%3Ci%3EGuinness+Cup+2013%3C%2Fi%3E%3A+Inter-Juventus+10-9+%28d.c.r.%29%2C+le+pagelle
spaziointerit
/2013/08/07/guinness_cup_2013_inter_vs_juventus_pagelle/amp/

Guinness Cup 2013: Inter-Juventus 10-9 (d.c.r.), le pagelle

Handanovic 6 – Poco impegnato dagli attaccanti della Juve, ma sempre affidabile quando viene chiamato in causa.

dal 46′ Carrizo 7 – Bravo a stoppare il colpo di tacco ravvicinato di Marchisio, decisivo ai rigori quando ipnotizza Isla e firma la vittoria nerazzurra siglando l’ultimo penalty.

Campagnaro 6.5 – Sempre attento in chiusura, limita chiunque tenti di insidiare la sua zona di competenza. Si conferma uno dei migliori di questo precampionato.

Ranocchia 6.5 – In assenza di Samuel, Mazzarri gli dà fiducia al centro della difesa. Andrea non tradisce, offrendo una prestazione che lascia ben sperare per il futuro.

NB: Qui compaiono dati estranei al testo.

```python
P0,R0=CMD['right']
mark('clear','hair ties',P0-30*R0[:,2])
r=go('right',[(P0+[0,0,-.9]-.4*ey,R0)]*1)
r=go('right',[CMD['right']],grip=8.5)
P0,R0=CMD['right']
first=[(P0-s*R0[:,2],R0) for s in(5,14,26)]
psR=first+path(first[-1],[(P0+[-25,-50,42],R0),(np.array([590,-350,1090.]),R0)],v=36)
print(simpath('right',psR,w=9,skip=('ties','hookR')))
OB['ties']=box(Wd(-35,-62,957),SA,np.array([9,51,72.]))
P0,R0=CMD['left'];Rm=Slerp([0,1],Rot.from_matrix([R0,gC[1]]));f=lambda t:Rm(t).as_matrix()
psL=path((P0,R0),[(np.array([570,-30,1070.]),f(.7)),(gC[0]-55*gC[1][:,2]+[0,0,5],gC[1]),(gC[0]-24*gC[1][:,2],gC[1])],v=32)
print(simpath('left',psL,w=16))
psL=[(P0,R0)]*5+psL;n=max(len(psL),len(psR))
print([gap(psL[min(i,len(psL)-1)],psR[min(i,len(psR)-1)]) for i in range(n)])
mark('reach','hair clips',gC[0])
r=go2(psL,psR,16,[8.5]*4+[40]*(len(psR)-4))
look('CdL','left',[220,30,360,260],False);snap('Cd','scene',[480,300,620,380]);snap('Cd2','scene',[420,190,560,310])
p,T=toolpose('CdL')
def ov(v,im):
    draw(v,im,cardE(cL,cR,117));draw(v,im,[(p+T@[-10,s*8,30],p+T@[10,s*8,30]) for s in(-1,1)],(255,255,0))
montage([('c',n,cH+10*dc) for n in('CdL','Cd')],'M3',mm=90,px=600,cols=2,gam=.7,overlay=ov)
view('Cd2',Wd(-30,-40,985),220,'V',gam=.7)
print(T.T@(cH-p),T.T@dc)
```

Juan Jesus 5 – Al di là del rigore (quantomeno generoso) concesso dall’arbitro per un presunto fallo su Vucinic, risulta spesso troppo irruento nei suoi interventi.

dal 79′  Andreolli s.v. – Dieci minuti di ordinaria amministrazione. Non fallisce dal dischetto.

Nagatomo 5.5 – Fatica a prendere le misure ad Asamoah. Si limita al compitino dopo l’ingresso di De Ceglie.

dal 79′  Jonathan s.v. – Prova a farsi vedere con più costanza del giapponese nella metà campo avversaria ma ha troppo poco tempo per incidere.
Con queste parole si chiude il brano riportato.